问题描述:Given an array of integers, return indices of the two numbers such that they add up to a specific target.
You may assume that each input would have exactly one solution, and you may not use the same element twice.

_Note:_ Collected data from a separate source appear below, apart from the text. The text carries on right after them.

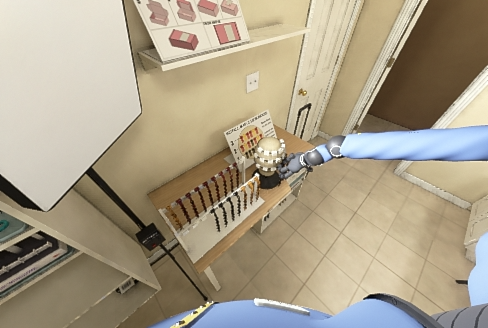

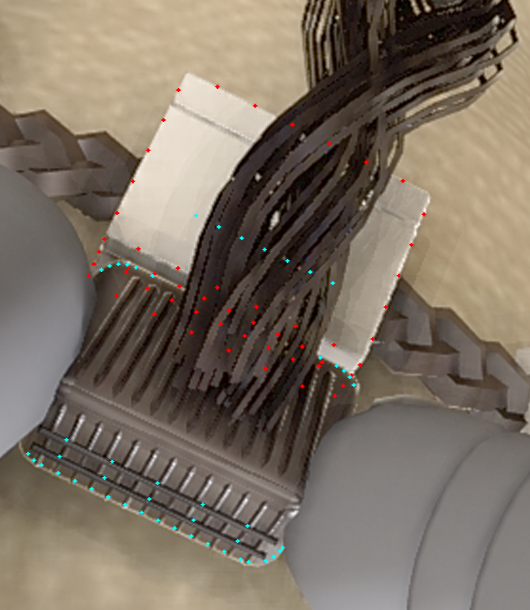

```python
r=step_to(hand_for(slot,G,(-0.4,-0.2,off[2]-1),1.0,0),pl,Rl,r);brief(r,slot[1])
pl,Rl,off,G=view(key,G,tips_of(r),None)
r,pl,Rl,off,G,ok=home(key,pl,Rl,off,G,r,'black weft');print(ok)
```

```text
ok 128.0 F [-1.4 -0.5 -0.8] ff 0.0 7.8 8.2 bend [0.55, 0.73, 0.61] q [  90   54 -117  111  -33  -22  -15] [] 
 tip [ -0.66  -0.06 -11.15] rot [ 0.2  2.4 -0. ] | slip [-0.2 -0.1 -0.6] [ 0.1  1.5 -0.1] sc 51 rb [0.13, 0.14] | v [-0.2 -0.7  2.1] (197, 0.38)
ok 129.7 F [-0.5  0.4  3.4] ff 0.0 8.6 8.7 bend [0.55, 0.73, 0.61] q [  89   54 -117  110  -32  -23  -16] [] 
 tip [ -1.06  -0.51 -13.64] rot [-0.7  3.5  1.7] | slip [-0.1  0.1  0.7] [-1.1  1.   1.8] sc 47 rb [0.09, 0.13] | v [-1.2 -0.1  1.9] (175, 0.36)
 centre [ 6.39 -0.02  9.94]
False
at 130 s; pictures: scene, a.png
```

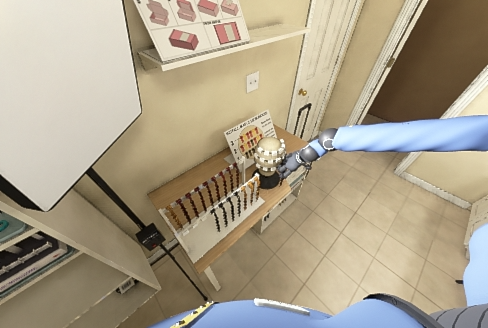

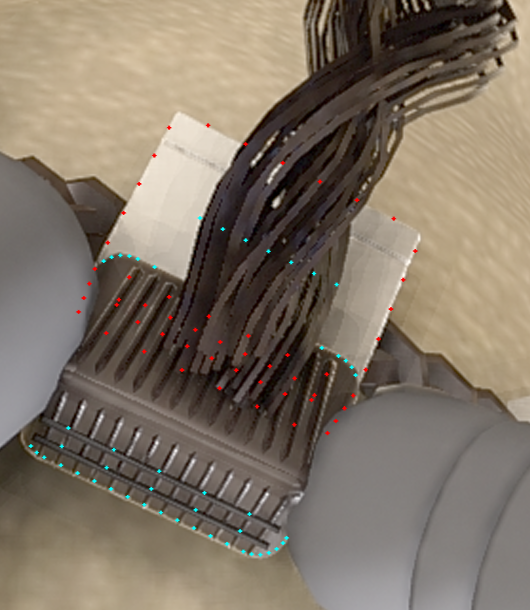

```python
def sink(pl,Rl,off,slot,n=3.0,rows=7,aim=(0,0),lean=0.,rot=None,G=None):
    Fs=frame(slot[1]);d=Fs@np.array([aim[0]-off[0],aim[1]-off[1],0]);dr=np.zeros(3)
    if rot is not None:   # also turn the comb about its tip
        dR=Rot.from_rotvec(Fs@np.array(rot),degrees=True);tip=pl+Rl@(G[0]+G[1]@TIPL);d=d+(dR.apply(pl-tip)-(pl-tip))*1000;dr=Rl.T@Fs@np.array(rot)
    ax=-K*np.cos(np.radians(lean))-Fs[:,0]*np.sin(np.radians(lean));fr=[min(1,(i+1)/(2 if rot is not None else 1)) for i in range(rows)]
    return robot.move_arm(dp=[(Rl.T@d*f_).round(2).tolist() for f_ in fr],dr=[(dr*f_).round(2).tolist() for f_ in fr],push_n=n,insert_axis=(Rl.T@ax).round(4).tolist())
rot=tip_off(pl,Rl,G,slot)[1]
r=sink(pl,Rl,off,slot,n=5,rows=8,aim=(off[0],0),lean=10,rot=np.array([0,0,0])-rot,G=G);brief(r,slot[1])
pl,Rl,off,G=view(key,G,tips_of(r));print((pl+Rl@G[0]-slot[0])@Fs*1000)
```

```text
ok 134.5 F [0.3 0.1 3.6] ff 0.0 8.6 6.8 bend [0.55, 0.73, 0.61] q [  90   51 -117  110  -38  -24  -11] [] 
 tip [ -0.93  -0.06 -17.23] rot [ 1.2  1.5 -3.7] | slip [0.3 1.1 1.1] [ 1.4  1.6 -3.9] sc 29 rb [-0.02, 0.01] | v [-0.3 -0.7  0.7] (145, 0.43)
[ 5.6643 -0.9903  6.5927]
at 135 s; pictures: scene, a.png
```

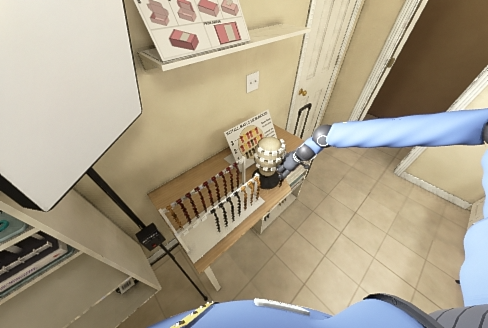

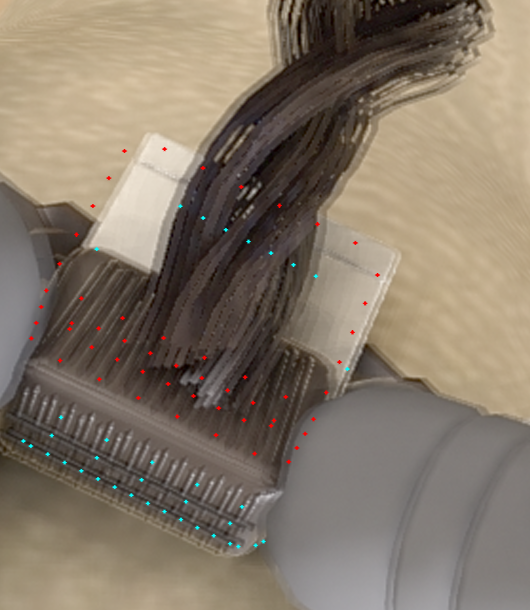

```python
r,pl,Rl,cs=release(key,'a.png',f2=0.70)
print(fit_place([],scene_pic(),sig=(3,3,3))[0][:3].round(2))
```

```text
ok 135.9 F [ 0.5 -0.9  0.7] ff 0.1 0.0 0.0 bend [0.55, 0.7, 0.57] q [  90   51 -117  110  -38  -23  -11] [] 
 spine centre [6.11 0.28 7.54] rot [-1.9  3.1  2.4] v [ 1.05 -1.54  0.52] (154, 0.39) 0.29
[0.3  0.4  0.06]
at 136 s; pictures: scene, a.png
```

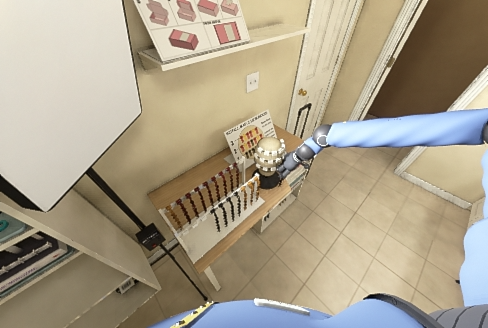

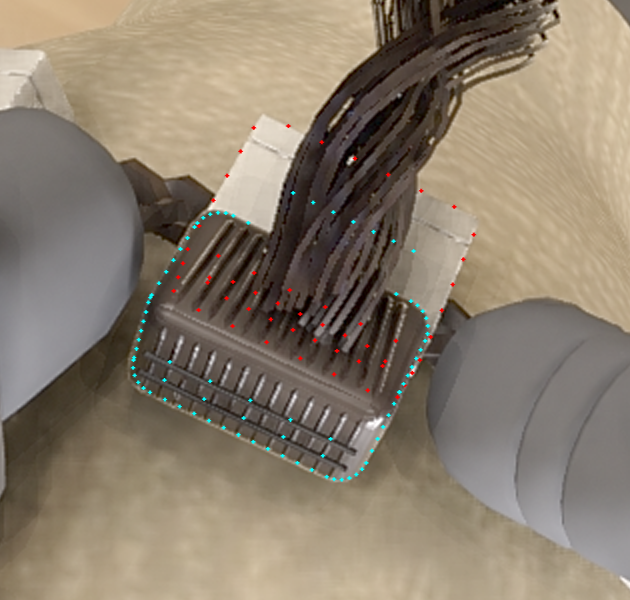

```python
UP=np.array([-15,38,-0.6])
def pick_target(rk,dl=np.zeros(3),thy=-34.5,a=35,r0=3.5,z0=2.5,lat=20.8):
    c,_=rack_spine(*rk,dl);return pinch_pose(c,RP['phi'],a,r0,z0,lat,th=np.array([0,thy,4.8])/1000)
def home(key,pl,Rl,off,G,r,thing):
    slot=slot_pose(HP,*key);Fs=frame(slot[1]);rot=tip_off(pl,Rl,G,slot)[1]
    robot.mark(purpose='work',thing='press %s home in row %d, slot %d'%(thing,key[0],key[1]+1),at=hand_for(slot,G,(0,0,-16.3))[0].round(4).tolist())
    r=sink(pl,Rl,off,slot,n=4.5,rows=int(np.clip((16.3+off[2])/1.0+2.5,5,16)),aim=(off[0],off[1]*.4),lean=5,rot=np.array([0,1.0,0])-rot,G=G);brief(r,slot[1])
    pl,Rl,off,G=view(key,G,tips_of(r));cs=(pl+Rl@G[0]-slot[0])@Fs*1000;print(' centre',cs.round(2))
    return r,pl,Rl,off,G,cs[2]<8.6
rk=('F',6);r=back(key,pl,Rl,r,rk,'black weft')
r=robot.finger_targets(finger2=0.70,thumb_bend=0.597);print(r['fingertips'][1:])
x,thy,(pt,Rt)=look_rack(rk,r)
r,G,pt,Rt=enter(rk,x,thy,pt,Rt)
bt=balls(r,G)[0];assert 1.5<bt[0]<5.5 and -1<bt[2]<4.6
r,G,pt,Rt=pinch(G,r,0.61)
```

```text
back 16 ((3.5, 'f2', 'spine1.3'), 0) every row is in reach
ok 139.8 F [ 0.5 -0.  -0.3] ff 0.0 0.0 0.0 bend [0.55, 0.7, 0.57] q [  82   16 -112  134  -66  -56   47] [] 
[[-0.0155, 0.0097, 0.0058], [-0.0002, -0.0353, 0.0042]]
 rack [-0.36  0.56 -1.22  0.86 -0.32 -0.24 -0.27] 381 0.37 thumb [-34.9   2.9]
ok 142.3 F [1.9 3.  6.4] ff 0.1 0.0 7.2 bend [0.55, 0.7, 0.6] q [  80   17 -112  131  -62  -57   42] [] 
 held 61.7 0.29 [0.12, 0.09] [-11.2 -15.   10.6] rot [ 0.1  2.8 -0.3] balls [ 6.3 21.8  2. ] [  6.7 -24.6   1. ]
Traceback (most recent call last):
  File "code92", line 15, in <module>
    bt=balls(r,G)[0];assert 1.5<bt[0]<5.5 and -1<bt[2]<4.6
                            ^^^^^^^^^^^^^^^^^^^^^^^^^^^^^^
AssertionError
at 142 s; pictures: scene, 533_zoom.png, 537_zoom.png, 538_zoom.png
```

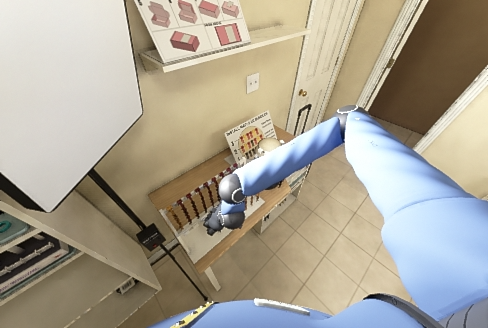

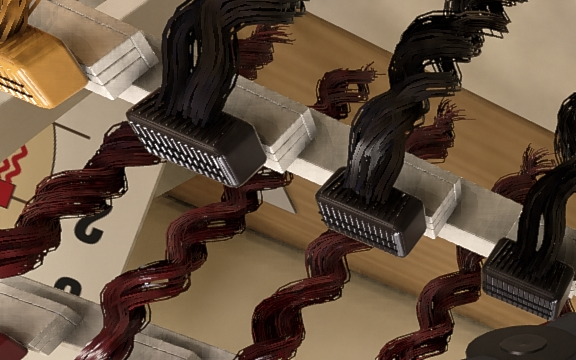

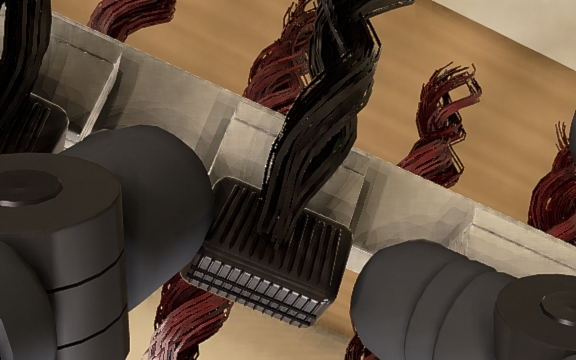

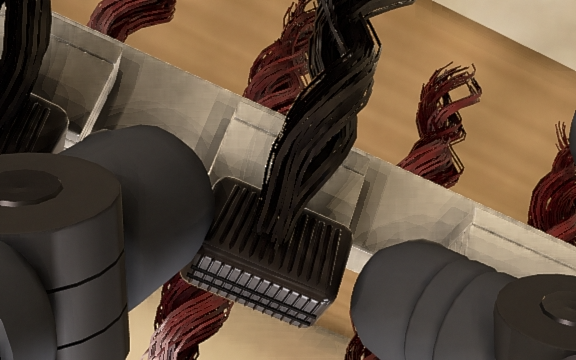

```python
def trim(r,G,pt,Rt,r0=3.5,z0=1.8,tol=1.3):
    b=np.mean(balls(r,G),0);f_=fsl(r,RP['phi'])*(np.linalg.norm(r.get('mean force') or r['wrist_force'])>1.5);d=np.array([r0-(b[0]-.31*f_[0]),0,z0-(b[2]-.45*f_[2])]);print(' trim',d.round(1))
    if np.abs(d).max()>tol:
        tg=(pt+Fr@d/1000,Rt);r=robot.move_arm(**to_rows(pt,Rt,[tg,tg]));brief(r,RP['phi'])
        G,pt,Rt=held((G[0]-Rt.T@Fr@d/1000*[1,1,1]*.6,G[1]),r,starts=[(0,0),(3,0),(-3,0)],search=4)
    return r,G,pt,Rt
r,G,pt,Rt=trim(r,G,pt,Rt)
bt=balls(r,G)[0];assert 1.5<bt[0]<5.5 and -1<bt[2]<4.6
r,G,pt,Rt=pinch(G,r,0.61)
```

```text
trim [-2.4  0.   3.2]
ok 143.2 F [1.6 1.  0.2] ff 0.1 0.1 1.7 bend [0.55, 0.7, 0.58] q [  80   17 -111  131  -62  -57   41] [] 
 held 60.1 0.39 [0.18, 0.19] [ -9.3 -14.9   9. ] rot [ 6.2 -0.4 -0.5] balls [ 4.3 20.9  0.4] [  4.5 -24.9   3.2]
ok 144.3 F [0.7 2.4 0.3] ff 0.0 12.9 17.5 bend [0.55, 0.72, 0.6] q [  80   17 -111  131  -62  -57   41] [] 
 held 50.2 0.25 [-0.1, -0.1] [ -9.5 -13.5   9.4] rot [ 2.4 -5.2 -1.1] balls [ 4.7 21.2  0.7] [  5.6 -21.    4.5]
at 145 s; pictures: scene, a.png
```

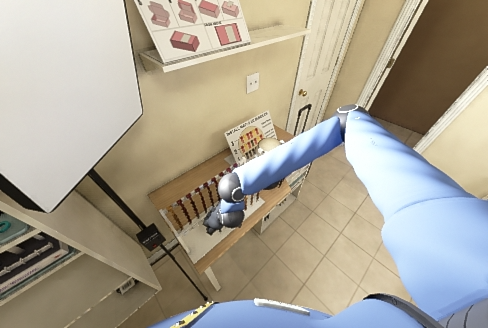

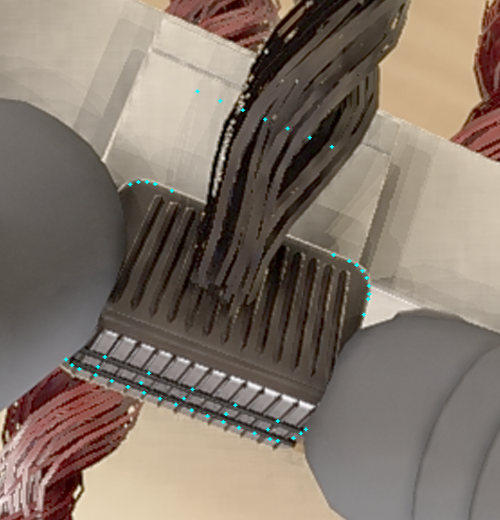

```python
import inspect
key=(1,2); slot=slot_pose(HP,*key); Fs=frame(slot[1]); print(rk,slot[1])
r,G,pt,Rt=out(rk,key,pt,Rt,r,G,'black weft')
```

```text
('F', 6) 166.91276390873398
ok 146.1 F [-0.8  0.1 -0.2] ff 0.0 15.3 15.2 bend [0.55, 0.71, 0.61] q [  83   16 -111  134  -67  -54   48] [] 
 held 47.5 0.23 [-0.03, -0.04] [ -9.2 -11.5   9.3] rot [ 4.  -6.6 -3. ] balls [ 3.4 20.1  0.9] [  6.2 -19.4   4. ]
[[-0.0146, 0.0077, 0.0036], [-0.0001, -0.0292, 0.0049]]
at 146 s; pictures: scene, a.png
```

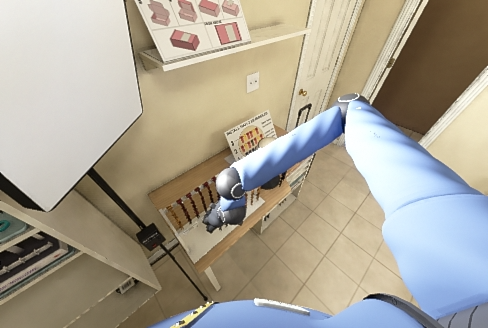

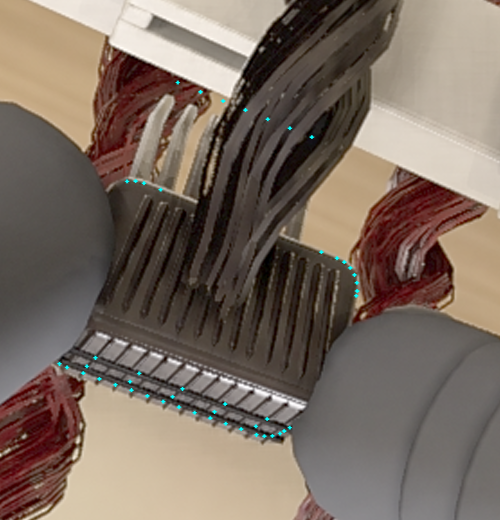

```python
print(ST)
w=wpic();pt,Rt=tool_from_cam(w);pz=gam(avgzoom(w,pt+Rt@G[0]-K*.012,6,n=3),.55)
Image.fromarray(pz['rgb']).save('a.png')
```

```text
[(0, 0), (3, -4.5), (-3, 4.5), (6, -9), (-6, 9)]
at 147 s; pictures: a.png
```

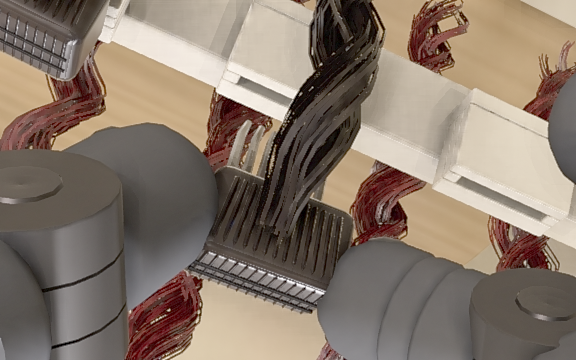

给定一个数组和一个目标值,找到两个数组相加的和为目标值.只有一个解,不能够使用两次相同的元素.
LZ的想法比较简单,两次循环,好暴力…
class Solution {
public:
vector<int> twoSum(vector<int>& nums, int target) {
vector<int> indice_a;
for(int i = 0; i<nums.size()-1; i++){
for(int j = i+1; j<nums.size(); j++){
if(nums[i]+nums[j]==target)
{
indice_a.push_back(i);
indice_a.push_back(j);
break;
}
}
}
return indice_a;
}
};
结果测试时间是216ms!
为了减少runtime,也即时间复杂度
使用哈希表,只要10ms!
class Solution {
public:
vector<int> twoSum(vector<int>& nums, int target) {
std::unordered_map<int, int> mp;
std::vector<int> ans;
// 用哈希表来做
for(int i = 0; i < nums.size(); i ++) // 对于数组中的每个数据
{
// 判断target - numbers[i]在不在
if(mp.count(target - nums[i])) // 如果在里面
{
// 那么numbers中就存在两个数和为target
ans.push_back(mp[target - nums[i]] );
ans.push_back(i );
break;
}
if(mp.count(nums[i]) != 1)
{
mp[nums[i]] = i;
}
}
return ans;
}
};
代码的魅力在于此^_^